The LEGO portraits could during the exhibition be seen from this walkway as an infinite pattern of faces lying like colored lakes of laundry water on the floor of the hall. Another important point with the creation of these LEGO portraits is that Ai Weiwei for the first time expanded his focus to the politically persecuted from other nations. From this there has been a displacement from the politically oppressed from China which Ai Weiwei most often is connected and related to, to human rights in a global perspective.
Taken Out of Context
Back to the Hirshhorn. The preliminary observations concerning the provocation of being presented for a ready-made political message needs, of course, to be viewed in the light of the museological setting it is presented in. The white walls of the Hirshhorn, contemporary art’s cool cube, have replaced the historical conceptual framework that Alcatraz delivered. Consequently the artwork is taken out of the context which is essential to accept the premise on which the political message is built upon and as an artwork. There is no invitation for questions, there are only answers given. In this way it becomes not substantial, but insignificant.
Without Alcatraz as a context you are as a museum visitor instead confounded about the museum making itself into a mouthpiece for such a one-sided and strong message. At the same time it is hard to find the work artistically interesting. The elongated row of color-happy LEGO blocks laid down in the long, white room becomes sedative and you find yourself at the last portrait, number 176, strangely untouched about the fates connected to the faces. The main issue for Hirshhorn, is however that they uplift Ai Weiwei into a moral and ethical soothsayer and from this much of the power derived from his art is lost.
The museum program is “All About Ai Weiwei”; his own experiences as a politically persecuted person, his own sufferings as a prisoner, his own opinions concerning oppressive regimes. Very appropriately the first that meets the visitors is a giant photostat depicting Ai Weiwei staring at you with dramatically open eyes. Too much.
In the exhibition catalogue @Large, Cheryl Haines, the founder of FOR-SITE and initiator of the Alcatraz exhibition, writes that the purpose of the exhibition was to raise questions such as: “What constitutes freedom? What role does communication play in the creation of an equal society? How do we ensure that everybody is heard? What responsibility do we have as individuals to ensure freedom for all globally?”

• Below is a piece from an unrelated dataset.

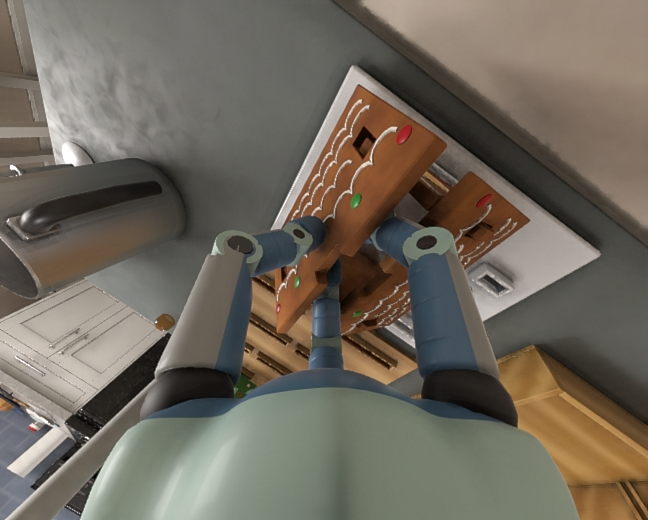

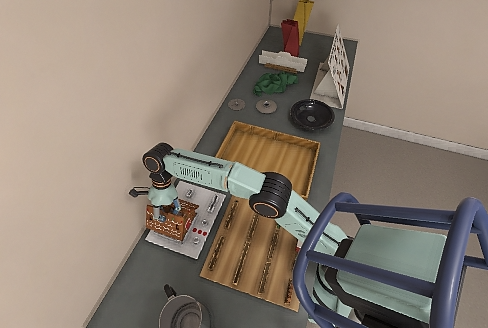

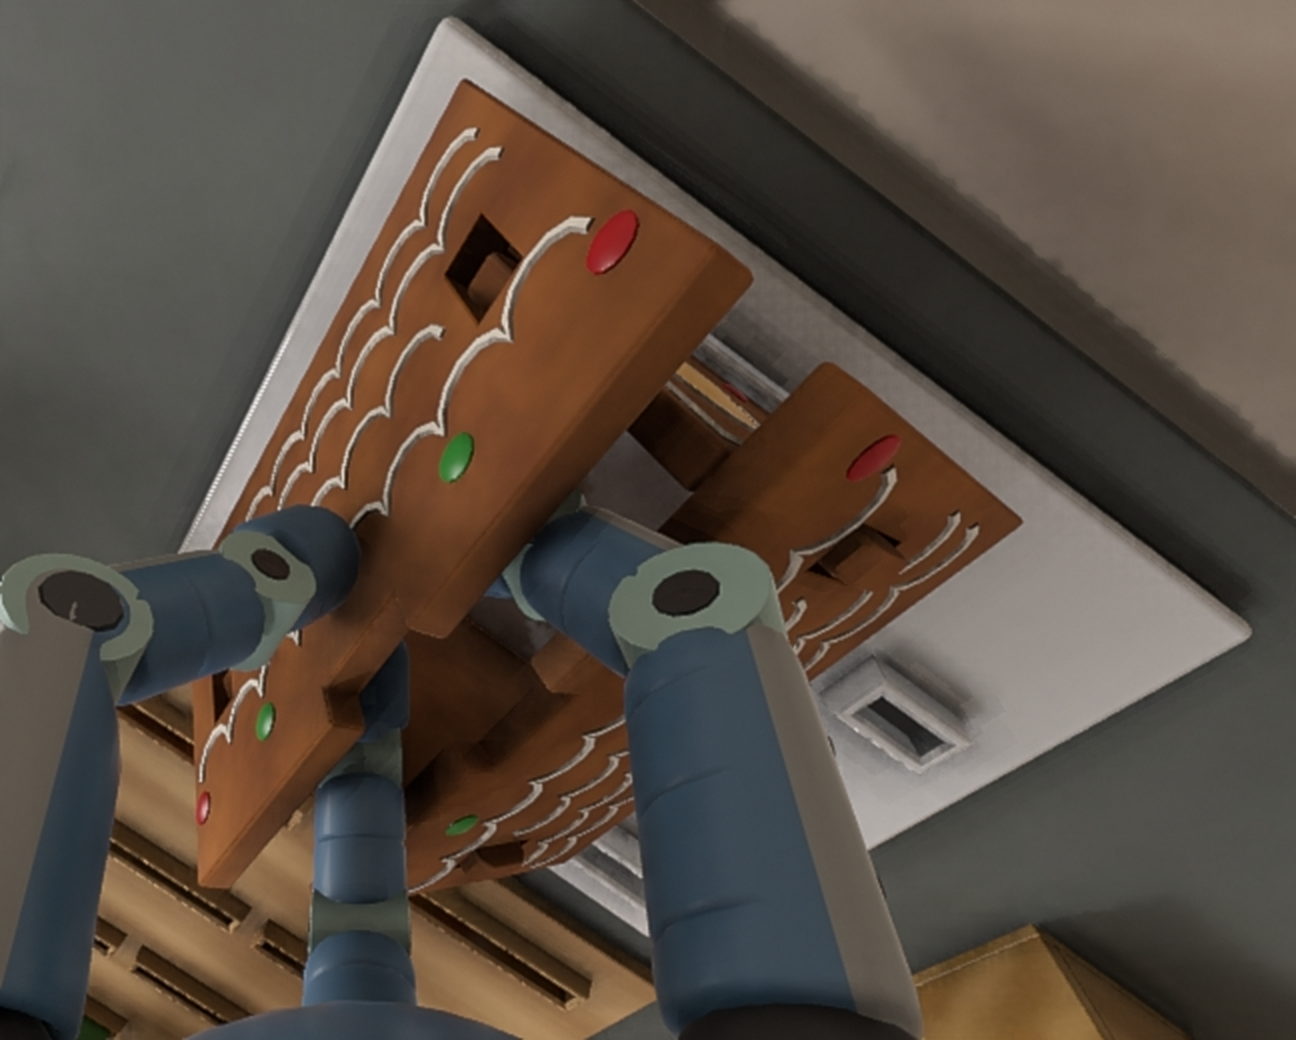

Questions, which all require fresh thinking if we are to be able to discuss them with anything other than a declaration of intent. @Large create the frames for the dialogue with a path back to the prison and legal history along with a look at our contemporary systematic oppression of free thought. It’s well thought out.

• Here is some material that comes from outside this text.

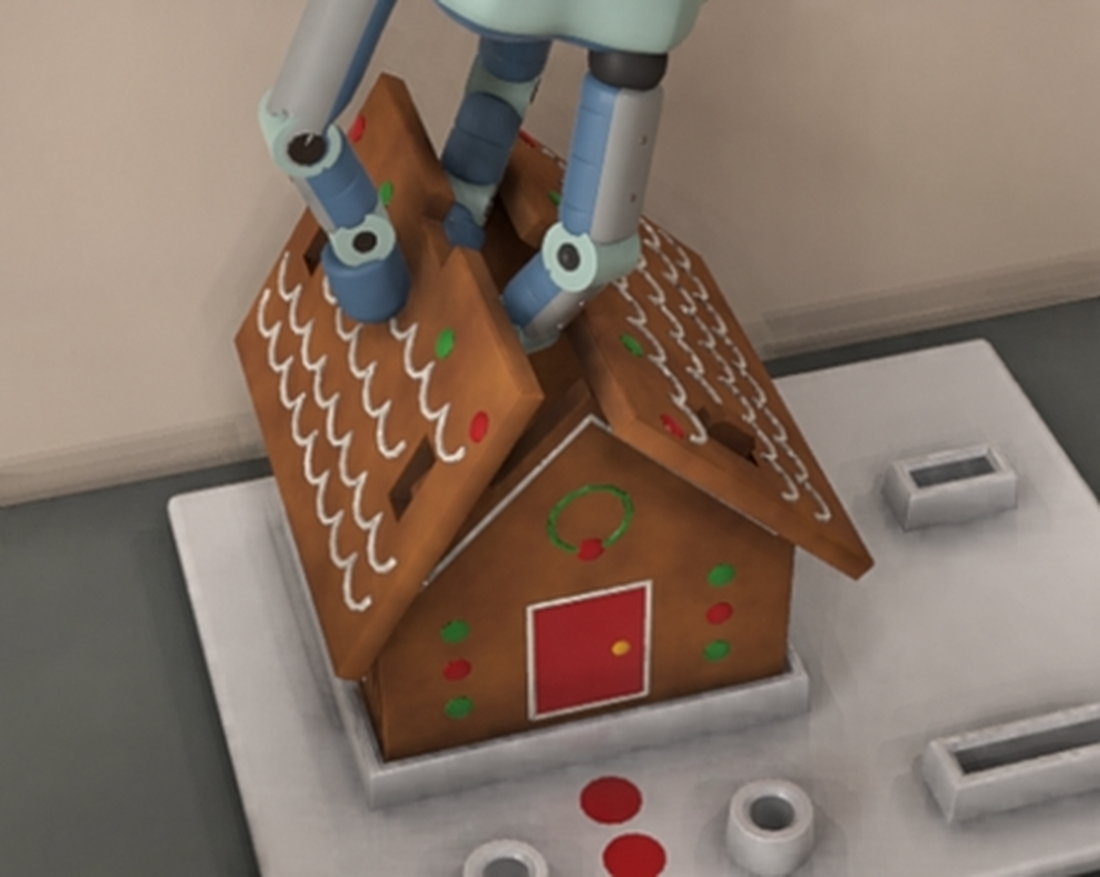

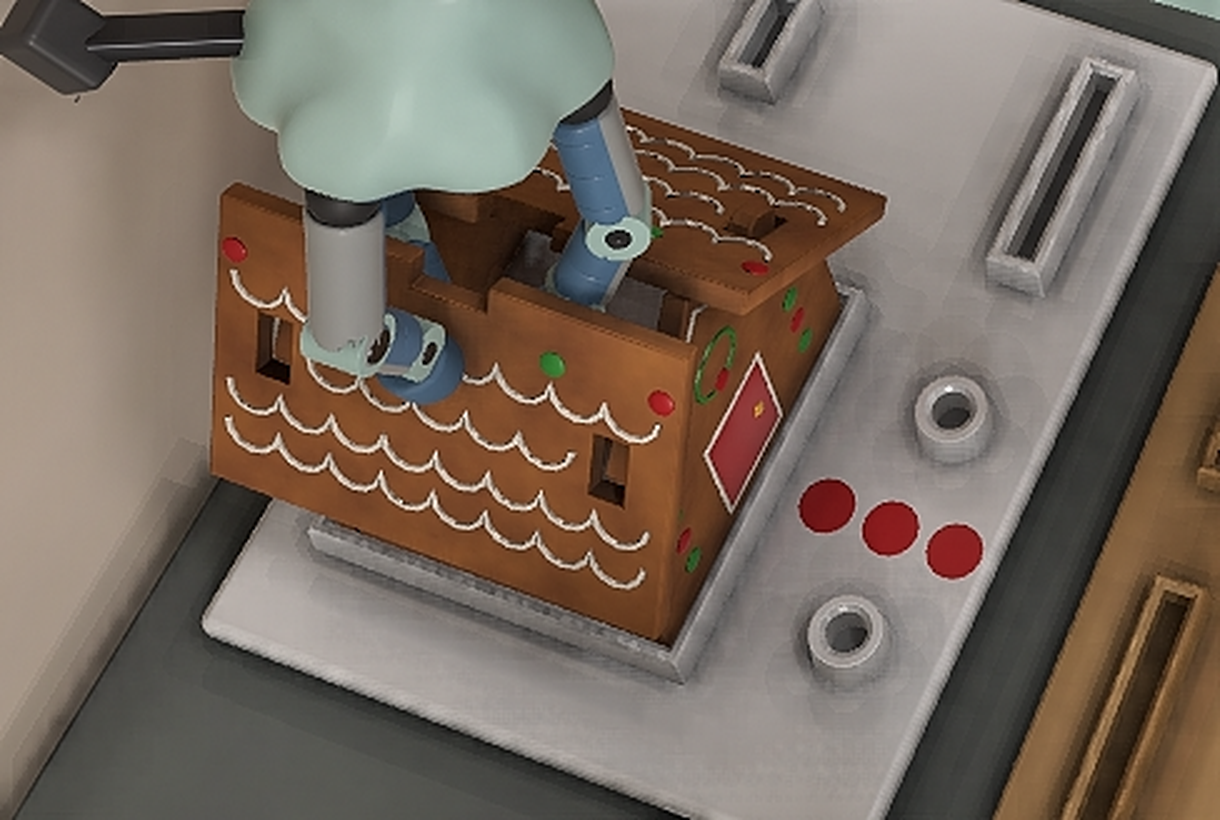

Facts: Ai Weiwei (b. 1957). Chinese artist and activist. Ai Weiwei lived in New York from 1981-1993. Today he lives in Beijing. Ai Weiwei has openly criticized the Chinese government and has as a result spent time both in prison and in house arrest.
The @Large exhibition on Alcatraz Island in 2014 was the first time Ai Weiwei used a large amount (1.2M) LEGO bricks in an installation. When he in 2015 wanted to use LEGO again in an installation in Melbourne, Australia, he was denied the purchase of these bricks by LEGO. LEGO pointed to their policy of not wanting to support political messaging. In the wake of this a “LEGO-Gate” case evolved with international awareness, which ended with LEGO in the end recognized that it was a mistake to not sell the bricks to Ai Weiwei. As a result, LEGO afterwards changed their policy to refraining from asking about intent of use in the purchase of large amount of bricks. Instead they are sold under the condition that LEGO in no way supports the project.